Original languageEnglish
JournalJournal of pediatrics
Early online date20 Jul 2017
DOIs
Publication statusE-pub ahead of print - 20 Jul 2017

King's Authors

Abstract

Objective: To assess the incidence, clinical features, and outcome of autoimmune liver disease (AILD) in patients with sickle cell disease (SCD).

Study design: Single center retrospective review of patients with SCD with AILD referred between 1999 and 2015.

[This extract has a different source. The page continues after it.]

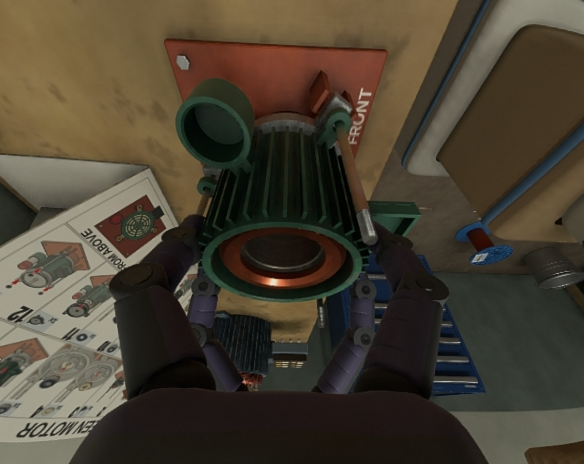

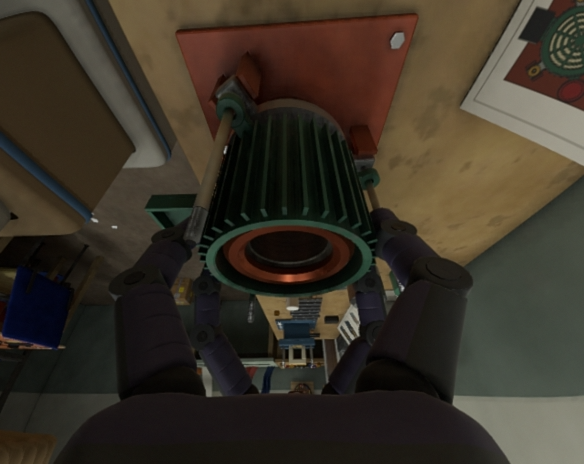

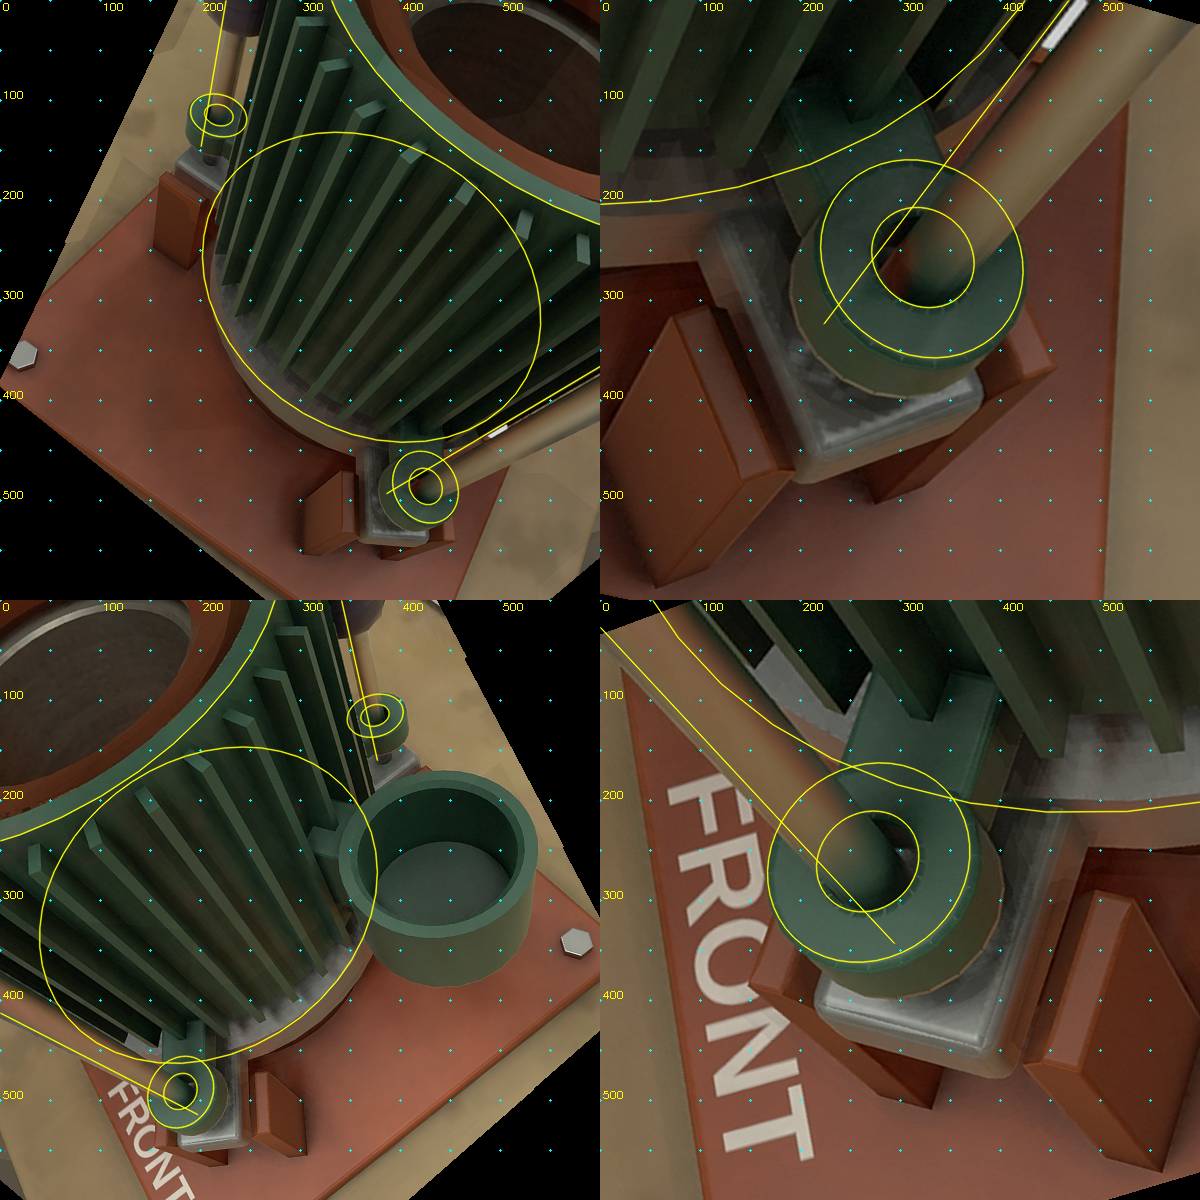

Results: Thirteen of 77 (17%) patients with SCD with hepatic dysfunction were diagnosed with AILD (median age 11, range, 3.4-16 years) with a female preponderance (77%). Acute hepatitis and insidious onset were the commonest presentations. Two patients (15%) presented with acute liver failure. In 2 patients (15%), parvovirus B19-induced transient red cell aplasia preceded the diagnosis of AILD. All patients were positive for antinuclear and/or smooth muscle autoantibodies. Six of 12 patients (50%) had cholangiopathy on cholangiogram suggesting autoimmune sclerosing cholangitis (ASC). Liver biopsy, performed in 11 patients without complications, showed interface hepatitis in 90%. Patients with AILD were treated with standard immunosuppression. After a median follow-up of 3.8 years (range, 0.2-14.3), 10 patients are alive (1 was transplanted 6.4 years after diagnosis); 2 are lost to follow-up; 1 died of subdural hemorrhage before starting treatment for AILD. Five (42%) achieved full and 4 (33%) partial biochemical remission. Ulcerative colitis, present in 4 patients (2 male patients, 3 with ASC) was diagnosed in 2 patients before and in 2 patients after the diagnosis of AILD.

Conclusions: AILD is not uncommon in patients with SCD, affecting mainly female patients and responding satisfactorily to immunosuppressive treatment. Liver biopsy is helpful in confirming the diagnosis and can be safely performed in the absence of acute vaso-occlusive sickling episodes. Ulcerative colitis is common in the presence of ASC.